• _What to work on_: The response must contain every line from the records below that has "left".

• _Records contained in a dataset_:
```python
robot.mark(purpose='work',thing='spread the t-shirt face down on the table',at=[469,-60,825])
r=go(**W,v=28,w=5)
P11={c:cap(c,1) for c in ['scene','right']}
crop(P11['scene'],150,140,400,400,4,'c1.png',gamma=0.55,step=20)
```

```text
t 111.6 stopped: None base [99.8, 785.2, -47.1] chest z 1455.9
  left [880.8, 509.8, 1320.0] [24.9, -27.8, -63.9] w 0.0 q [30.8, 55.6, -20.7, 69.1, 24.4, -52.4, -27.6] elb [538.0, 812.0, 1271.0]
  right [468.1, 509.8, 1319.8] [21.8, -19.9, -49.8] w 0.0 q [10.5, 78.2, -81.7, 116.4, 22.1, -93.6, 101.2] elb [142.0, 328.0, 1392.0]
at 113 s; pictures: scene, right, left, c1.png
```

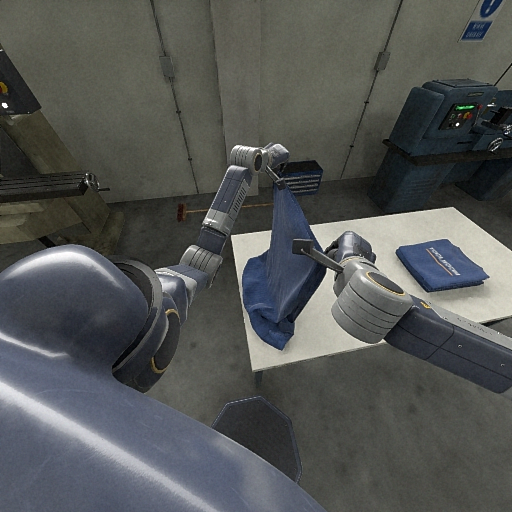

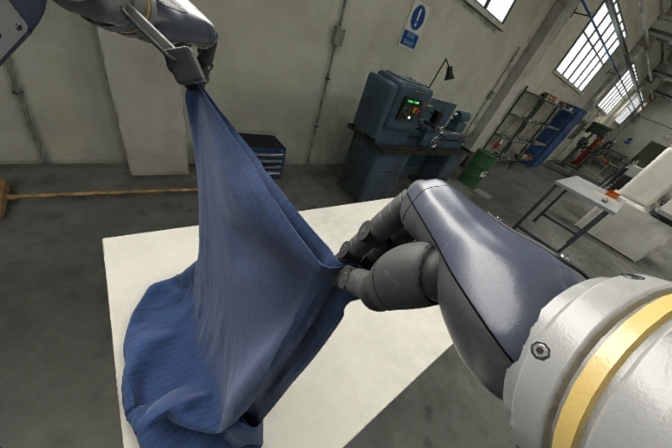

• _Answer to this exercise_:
  left [880.8, 509.8, 1320.0] [24.9, -27.8, -63.9] w 0.0 q [30.8, 55.6, -20.7, 69.1, 24.4, -52.4, -27.6] elb [538.0, 812.0, 1271.0]
at 113 s; pictures: scene, right, left, c1.png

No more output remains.